On Mar 3, 2012, at 4:15 PM, R wrote:

> I'm using NSRegularExpression to build an array of all NSRanges in the
> text field that start with "http".  I then use NSScanner to scan until
> it finds whitespace or end of line characters for each
> range.location.  I then place this new subString into a NSURL to
> validate that it does not return nil.

Um, why not use NSRegularExpression to find the whole thing? /http://\S+/
Actually if you search around you can probably find some better regexps for 
matching URLs. Requiring whitespace at the end is sort of fragile; people often 
put URLs in sentences with a comma or period afterwards.

Also, URLs don’t have to start with “http”. There are FTP URLs, mailto: URLs 
and more. And it’s pretty common to omit the “http:” part and write the URL 
like www.apple.com, which most parsers will recognize.

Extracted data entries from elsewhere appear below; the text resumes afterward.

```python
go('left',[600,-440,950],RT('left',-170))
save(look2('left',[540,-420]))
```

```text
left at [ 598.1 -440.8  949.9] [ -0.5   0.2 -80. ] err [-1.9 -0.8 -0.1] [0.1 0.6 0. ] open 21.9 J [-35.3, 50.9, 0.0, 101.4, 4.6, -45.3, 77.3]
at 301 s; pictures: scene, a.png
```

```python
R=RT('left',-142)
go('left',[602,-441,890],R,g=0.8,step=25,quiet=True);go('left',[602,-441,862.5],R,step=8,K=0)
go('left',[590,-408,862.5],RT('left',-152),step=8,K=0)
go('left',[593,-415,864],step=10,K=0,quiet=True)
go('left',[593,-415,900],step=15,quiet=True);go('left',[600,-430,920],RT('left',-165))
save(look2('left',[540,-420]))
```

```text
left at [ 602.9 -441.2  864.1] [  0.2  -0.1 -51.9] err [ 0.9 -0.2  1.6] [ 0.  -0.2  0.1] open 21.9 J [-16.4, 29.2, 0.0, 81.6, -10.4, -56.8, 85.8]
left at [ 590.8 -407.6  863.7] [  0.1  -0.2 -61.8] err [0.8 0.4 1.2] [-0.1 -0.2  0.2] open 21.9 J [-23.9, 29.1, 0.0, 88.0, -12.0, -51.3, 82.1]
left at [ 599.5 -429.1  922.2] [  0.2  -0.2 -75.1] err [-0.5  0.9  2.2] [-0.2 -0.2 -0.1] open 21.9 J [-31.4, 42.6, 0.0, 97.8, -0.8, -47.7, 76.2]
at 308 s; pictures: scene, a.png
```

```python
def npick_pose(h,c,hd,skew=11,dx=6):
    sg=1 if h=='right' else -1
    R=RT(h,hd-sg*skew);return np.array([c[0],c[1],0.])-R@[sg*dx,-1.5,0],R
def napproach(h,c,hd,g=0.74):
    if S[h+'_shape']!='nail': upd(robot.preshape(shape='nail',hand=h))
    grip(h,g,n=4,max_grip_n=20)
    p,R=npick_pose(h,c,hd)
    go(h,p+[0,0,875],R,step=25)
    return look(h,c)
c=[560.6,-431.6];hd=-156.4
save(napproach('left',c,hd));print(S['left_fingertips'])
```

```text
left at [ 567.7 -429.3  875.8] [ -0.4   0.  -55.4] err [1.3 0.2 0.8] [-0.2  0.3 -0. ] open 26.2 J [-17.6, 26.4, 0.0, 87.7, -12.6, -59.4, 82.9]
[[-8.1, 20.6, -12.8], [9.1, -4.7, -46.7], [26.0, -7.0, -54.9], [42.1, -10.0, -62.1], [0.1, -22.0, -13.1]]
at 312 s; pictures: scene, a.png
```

> I'm finding that NSURL pretty much likes everything.....
> http://www.cnn.thePiratesWillWinTheWorldSeries is happy.

Unfortunately that is a syntactically valid URL with a syntactically valid 
domain name. There just doesn’t happen to be a top-level-domain [yet] named 
“thePiratesWillWinTheWorldSeries”, but for all you know, next week somebody 
could buy that TLD and register the domain.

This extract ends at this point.